Bugün UBP arınmaya, her zamankinden çok daha büyük bir ihtiyaç duymaktadır. Dahası UBP, bu ülkeyi kendi iradesiyle yönetmeye mi yoksa emir alıp uygulayan bir tutumla hareket etmeye mi talip olduğuna da karar vermek zorundadır. Çünkü aday gösterdiği cumhurbaşkanını devletin tüm olanaklarını istismar ederek ve bir başka ülkenin cumhurbaşkanı ve bakanlarının aktif katılım gösterdiği bir kampanya ile seçtirebiliyorsa,  kendi kurultayını tamamlayabilecek kabiliyetten yoksunsa, kurultayının sonuçlarına uygun görevlendirmeler yapamıyorsa, parti kurullarının kararları hilafına hareket etmek zorunda kalıyorsa ve en önemlisi gönlünce bir kabine oluşturamıyorsa devlet yönetmeye elverişliliğinden de, gerçek bir siyasi parti olduğundan da söz etmenin olanağı yoktur.

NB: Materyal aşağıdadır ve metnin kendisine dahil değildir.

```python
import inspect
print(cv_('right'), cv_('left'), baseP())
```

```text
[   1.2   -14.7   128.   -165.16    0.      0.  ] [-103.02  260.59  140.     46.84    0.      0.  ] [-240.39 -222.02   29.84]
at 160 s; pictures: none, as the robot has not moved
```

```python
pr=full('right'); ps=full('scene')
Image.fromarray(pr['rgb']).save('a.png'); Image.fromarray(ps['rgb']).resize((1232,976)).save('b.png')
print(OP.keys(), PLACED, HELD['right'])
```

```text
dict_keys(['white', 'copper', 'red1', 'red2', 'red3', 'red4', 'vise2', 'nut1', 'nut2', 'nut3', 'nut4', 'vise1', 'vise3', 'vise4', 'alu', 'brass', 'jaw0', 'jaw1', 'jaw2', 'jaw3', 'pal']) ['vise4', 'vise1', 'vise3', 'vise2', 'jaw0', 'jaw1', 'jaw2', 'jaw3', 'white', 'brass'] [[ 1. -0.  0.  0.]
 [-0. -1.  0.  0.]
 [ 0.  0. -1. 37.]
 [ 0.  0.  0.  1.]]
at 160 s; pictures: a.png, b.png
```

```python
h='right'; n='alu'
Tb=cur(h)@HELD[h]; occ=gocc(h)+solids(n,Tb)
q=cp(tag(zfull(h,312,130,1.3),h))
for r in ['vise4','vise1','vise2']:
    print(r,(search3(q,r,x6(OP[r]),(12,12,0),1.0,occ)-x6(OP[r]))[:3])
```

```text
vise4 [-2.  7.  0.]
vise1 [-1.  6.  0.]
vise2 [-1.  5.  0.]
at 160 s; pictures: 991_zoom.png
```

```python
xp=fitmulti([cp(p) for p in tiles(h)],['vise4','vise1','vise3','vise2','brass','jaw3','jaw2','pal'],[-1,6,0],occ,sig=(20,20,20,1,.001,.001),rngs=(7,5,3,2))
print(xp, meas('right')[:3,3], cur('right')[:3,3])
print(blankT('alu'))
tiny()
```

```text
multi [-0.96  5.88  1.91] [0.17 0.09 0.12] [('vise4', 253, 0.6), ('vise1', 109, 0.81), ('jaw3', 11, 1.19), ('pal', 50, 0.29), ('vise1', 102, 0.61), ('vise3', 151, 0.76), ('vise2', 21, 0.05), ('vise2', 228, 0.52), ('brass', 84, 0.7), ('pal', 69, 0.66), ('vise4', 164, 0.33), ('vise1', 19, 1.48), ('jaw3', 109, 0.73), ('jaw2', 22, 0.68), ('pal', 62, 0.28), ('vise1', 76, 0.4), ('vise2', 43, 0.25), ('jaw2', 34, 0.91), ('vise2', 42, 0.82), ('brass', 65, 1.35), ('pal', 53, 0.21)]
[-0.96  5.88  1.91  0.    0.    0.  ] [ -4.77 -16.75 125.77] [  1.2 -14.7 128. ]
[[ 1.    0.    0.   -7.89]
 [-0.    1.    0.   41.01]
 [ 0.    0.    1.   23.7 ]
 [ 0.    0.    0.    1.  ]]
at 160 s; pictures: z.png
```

Son dönemde sergiledikleri tutarsız tavırlarından yola çıkarak, diğer küçük partilerden söz etmeyi gerekli görmüyorum. Onlar, her hal ve koşulda hükümette maksimum kazanımla yer alıp nemalanmak dışında bir motivasyon sahibi değiller maalesef.”

 

“…iki elimiz devleti yolunacak kaz gibi görenlerin  yakasından bir an olsun inmeyecek.”

“Bu kaostan çıkış var mıdır? Elbette vardır. Son üç yıldır bu ülkenin başına çöreklenen zihniyetin son bulmasıyla kaos da bitecek, çok net. Kıbrıs Sorunu'nda geliştirdiği anlaşılmaz ve tutarsız yaklaşımla Ersin Tatar bizi dünyadan kopardı. Hükümette olanlar, kendilerinden başkasına yer olmayan dünyalarına halkımızı hapsettiğini sanıyor. Dolayısıyla bu kadroların topyekun tasfiyesi şarttır. Bunun da anahtarı demokrasidir.

Müdahalesiz, engelsiz, doğrudan demokrasi ile göreve gelecek kadroların, bu ülkede yeni bir düzen inşa etmesi mümkündür. Biz bu nedenle hükümeti kurma görevinin bize verilmesini ve uygun koşulların sağlanmasının ardından yeni bir seçimle halk iradesinin açığa çıkarılmasının gerektiğini söyledik, söylemeye de devam edeceğiz. O gün gelinceye kadar, olası en geniş toplumsal uzlaşı zemininde mücadele ederken iki elimiz devleti yolunacak kaz gibi görenlerin  yakasından bir an olsun inmeyecek.”